„Lange Maß ich meinen Fortschritt am Abstand, den ich zwischen uns brachte.“
Seite 9
Vor neun Jahren zog Marco aus der Dinslakener Sozialwohnung seiner Kindheit nach Berlin. Das kleine Leben ist ihm zu eng geworden, er will mehr für sich.
Er will dazugehören aber auch einzigartig sein, es allen beweisen. Die alte Haut abstreifen, den Geruch der Armut überdecken und Großes vollbringen.
Er scheitert, kassiert Ablehnungen, orientiert sich neu und findet trotzdem nicht seinen Platz.
Die Schuld sucht er in seinem Elternhaus, seiner Kindheit.
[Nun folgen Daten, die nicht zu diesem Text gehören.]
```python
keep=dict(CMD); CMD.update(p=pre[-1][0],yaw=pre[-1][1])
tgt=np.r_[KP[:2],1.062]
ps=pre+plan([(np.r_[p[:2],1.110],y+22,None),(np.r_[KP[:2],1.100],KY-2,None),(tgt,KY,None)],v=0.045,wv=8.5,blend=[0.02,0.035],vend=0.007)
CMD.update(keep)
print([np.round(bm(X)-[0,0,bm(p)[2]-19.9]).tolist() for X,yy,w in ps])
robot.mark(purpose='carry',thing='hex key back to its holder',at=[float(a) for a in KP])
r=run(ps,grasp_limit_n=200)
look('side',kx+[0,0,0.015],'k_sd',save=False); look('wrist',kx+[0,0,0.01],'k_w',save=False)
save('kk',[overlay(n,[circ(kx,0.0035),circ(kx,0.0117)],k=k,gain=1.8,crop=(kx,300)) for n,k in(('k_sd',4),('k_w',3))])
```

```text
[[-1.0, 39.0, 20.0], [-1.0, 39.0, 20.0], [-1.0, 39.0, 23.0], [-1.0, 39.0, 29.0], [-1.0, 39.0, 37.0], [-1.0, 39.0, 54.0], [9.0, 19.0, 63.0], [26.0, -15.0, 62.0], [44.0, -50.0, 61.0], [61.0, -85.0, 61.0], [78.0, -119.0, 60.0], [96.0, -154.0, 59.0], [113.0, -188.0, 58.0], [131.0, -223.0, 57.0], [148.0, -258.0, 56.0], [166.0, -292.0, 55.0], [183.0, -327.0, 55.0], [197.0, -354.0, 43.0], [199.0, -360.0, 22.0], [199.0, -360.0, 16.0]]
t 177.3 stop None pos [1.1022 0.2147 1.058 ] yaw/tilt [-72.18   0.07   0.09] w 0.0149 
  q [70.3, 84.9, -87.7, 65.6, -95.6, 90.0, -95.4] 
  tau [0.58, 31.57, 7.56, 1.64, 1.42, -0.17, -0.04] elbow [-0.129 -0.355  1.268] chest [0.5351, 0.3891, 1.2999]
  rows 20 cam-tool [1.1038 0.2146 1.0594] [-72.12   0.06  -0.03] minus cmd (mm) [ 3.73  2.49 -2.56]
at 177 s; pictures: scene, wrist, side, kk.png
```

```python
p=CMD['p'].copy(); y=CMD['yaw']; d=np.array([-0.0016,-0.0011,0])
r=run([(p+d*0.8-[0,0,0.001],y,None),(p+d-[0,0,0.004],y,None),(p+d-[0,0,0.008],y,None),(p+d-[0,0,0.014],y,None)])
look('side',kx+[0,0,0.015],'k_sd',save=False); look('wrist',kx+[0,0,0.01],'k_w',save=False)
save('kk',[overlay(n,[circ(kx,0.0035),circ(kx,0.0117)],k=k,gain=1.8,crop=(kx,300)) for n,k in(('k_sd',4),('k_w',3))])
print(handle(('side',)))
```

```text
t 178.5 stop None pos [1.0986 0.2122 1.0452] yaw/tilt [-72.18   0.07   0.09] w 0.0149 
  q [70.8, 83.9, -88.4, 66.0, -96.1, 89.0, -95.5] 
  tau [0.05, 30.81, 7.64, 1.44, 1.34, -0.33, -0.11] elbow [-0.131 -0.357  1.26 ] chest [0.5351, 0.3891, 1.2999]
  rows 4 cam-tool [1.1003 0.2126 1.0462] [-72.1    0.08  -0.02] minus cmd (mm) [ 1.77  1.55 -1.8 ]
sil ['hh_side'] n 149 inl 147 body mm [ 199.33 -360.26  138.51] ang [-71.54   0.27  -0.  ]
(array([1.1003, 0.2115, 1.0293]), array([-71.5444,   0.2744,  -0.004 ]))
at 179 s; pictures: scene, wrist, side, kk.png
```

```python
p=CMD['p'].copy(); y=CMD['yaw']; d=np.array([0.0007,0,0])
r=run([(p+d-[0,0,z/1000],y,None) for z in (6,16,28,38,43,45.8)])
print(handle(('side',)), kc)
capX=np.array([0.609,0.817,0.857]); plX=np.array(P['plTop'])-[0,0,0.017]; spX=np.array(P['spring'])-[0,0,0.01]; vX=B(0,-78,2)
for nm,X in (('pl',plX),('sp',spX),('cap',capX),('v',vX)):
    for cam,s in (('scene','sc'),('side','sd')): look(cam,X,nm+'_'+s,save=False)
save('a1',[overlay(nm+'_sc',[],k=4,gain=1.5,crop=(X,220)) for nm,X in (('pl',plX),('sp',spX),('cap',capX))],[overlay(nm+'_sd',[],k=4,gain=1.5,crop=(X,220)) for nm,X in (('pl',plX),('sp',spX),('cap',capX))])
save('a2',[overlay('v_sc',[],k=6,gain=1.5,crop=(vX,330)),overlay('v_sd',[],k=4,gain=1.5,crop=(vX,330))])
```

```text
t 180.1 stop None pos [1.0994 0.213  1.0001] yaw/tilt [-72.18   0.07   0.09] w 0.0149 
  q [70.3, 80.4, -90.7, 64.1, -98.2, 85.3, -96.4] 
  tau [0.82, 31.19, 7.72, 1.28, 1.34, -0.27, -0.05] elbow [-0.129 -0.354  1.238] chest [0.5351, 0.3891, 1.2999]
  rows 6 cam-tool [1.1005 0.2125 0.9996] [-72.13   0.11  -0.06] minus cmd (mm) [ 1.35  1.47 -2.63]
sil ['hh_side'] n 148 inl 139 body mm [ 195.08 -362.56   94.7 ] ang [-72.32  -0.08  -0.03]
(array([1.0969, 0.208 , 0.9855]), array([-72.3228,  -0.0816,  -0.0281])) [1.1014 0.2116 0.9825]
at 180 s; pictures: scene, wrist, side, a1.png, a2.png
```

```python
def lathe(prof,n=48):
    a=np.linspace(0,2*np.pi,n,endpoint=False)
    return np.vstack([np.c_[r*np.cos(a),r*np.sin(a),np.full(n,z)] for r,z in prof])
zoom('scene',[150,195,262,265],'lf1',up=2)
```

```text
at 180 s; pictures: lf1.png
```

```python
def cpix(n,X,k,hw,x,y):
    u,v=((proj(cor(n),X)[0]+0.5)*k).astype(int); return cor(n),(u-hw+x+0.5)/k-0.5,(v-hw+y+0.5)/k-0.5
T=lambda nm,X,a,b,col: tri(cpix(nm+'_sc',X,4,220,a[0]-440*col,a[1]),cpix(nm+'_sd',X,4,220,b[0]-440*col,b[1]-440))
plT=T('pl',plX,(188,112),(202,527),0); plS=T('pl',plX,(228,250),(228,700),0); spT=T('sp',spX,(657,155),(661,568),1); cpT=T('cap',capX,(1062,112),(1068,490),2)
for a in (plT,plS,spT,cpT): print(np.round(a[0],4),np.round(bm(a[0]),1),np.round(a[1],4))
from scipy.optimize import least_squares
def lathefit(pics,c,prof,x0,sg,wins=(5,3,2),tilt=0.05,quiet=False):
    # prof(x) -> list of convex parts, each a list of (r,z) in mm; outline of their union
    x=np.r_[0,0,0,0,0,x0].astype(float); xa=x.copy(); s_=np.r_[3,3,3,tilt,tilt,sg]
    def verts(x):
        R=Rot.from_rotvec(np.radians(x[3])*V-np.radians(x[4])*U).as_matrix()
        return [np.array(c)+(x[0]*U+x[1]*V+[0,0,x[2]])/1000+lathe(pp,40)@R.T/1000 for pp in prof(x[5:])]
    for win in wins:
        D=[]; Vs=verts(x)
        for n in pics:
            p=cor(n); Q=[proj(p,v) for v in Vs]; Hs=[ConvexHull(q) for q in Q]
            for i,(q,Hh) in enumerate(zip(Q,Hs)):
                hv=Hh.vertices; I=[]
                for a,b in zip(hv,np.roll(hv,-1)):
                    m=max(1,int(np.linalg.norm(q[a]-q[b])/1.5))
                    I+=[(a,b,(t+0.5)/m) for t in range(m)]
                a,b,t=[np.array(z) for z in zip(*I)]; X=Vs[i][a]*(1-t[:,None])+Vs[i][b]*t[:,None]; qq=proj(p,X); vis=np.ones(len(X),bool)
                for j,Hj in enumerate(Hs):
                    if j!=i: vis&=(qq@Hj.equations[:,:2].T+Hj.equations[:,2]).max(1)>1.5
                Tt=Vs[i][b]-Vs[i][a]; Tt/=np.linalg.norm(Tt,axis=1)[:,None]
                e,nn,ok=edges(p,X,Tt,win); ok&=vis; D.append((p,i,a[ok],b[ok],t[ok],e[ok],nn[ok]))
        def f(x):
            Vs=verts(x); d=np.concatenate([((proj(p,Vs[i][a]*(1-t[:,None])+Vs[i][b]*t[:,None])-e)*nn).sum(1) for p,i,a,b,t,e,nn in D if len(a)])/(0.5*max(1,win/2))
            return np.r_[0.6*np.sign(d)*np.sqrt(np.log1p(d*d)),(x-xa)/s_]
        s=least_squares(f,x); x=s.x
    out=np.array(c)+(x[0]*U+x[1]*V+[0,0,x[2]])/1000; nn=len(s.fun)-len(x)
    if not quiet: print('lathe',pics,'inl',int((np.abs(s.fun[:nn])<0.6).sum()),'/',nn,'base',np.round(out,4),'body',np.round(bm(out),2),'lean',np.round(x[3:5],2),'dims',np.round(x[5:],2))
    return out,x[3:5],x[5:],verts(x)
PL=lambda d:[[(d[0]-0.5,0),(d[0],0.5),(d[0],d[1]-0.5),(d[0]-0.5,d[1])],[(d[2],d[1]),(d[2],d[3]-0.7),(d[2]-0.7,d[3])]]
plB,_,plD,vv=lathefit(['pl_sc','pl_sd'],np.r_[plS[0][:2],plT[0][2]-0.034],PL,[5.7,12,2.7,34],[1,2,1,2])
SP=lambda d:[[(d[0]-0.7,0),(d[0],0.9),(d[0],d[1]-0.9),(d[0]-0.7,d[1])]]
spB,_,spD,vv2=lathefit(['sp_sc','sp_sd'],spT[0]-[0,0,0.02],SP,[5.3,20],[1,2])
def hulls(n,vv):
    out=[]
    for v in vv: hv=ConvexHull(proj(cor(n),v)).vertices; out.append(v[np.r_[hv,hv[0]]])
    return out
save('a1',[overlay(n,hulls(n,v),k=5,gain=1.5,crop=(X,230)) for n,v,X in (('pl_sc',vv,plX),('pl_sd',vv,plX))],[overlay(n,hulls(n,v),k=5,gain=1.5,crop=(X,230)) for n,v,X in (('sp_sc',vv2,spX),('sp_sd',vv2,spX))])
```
Diese Auseinandersetzung mit seiner Herkunft bohrt sich zweifach schmerzhaft ins Fleisch.
Längst vergessen geglaubte Verletzungen steigen gallig in den Hals. Die Abgrenzung gegenüber der eigenen Familie und die Erhöhung im jugendlichen Akademikertum ist allgegenwärtig. Aber auch die Abgrenzung der nächsten Generation, die uns weniger zutraut, setzt feine nadelstichgrosse Verletzungen.
Irgendwann begreift Marco: „Mein Scheitern ist kein persönliches Versagen oder gar keine Frage mangelnder Begabung, sondern auf meine Mittellosigkeit in mehrfacher Hinsicht zurückzuführen….Jetzt besitze ich endlich eine Sprache dafür.“ S. 111
Dieses kluge Debüt von Marco Ott funktioniert über das sehr persönliche Zwiegespräch mit seinen Eltern.
Puzzleteil für Puzzleteil setzt es ein Bild aus seelischer und körperlicher Verletzung zusammen, welches durch die Kommunikationslosigkeit zwischen Eltern und Kind entsteht aber auch immer das kleine Glück und die Geborgenheit der frühen Jahre durchscheinen lässt.
Selten hat ein Buch mich so besetzt. Ich wünsche dem jungen Autor einen nächsten, ebenso gelungenen Roman.